7. The clinical trial online operation management and control integrated system according to claim 6, wherein the bad character skipping method is as follows: if the character matched with the mismatched character of the target character string exists at the rear end of the mismatched character of the character string tree, the character string tree is jumped forward to the position where the closest matched character is aligned with the mismatched character of the target character string; and if the rear end of the mismatched character of the character string tree does not have the character matched with the mismatched character of the target character string, forward jumping the character string tree to a position where the last character of the shortest mode character string is aligned with the first character in front of the mismatched character of the target character string.
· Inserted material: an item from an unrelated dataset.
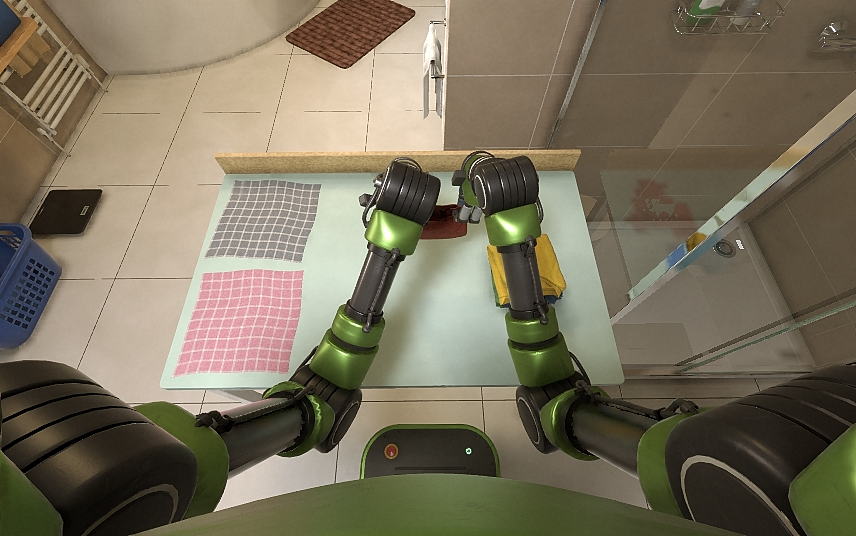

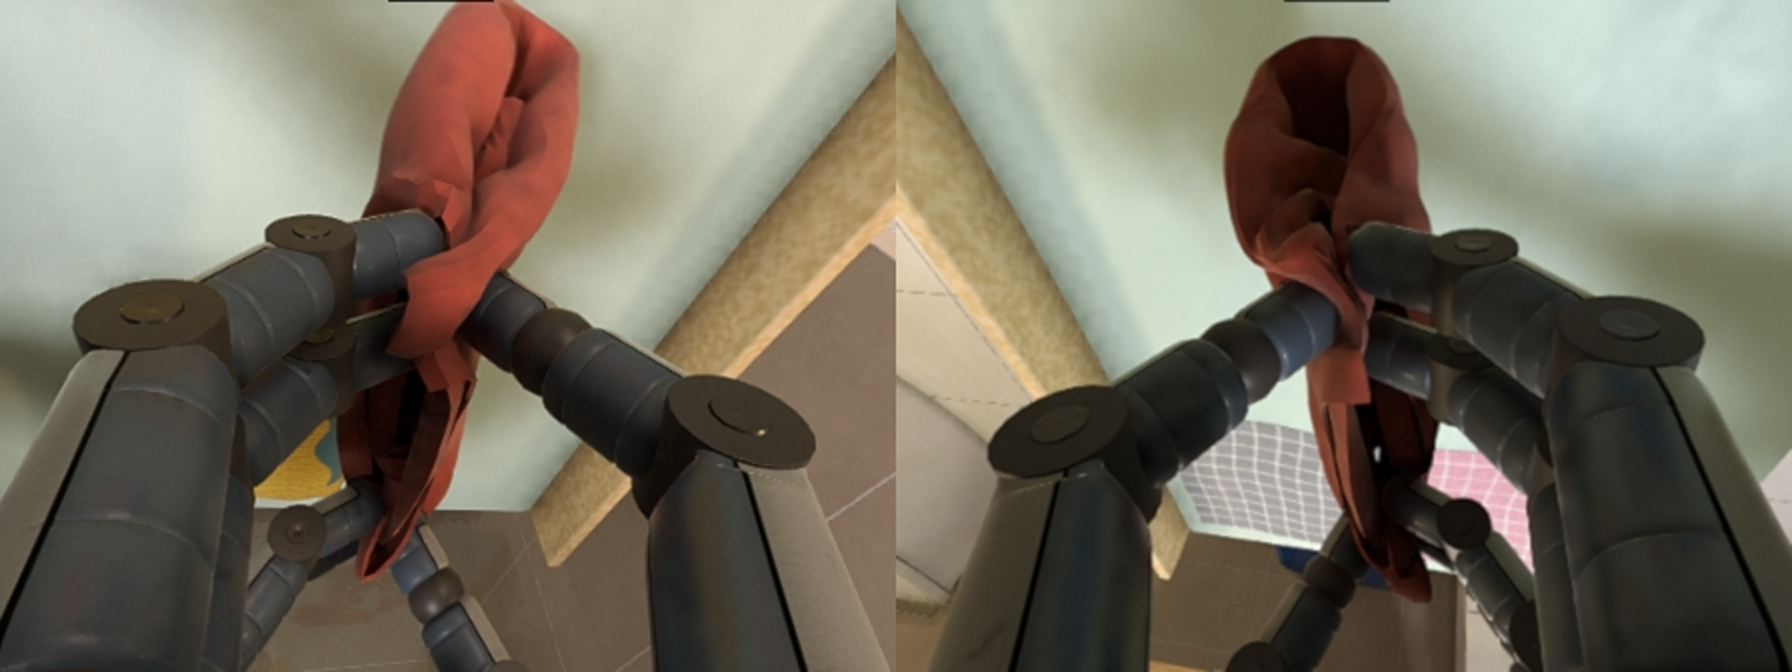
8. The integrated system for clinical trial online operation management and control according to claim 1 or 7,

specifically, the method comprises the following steps:

9. The integrated system for clinical trial online operation management and control according to claim 4,

the repeated judgment of all the variables or the key variables of the clinical test data in the non-standard format in the step D3 is based on two different data repeated judgment rules, when repeated judgment is performed by adopting all the variables, all the variables of the clinical test data in the two non-standard formats are the same, and are judged to be repeated data, and when repeated judgment is performed by adopting the key variables, partial variables of the clinical test data in the two non-standard formats are the same, and are judged to be repeated data;

converting the clinical trial data in the non-standard format into the clinical trial data in the SDTM standard format is a process with unified data format, and the conversion process comprises standard format conversion of properties such as dictionary conversion, date format normalization, time format normalization and the like:

performing dictionary conversion when the variable dictionary value of the clinical test data in the non-standard format is inconsistent with the variable dictionary value of the clinical test data field in the standard format, and performing dictionary conversion according to the designated dictionary value mapping relation when the mapping relation between the clinical test data in the non-standard format and the clinical test data in the standard format is established;

the date format normalization is carried out when the date variable format of the clinical test data in the non-standard format is inconsistent with the date field variable format of the clinical test data in the standard format, and the date formats are converted and unified;

the time format normalization is carried out when the time variable format of the clinical test data in the non-standard format is inconsistent with the time domain variable format of the clinical test data in the standard format, and the time formats are converted and unified;

and verifying the converted test data, wherein the verification process mainly comprises integrity verification and consistency verification of the data.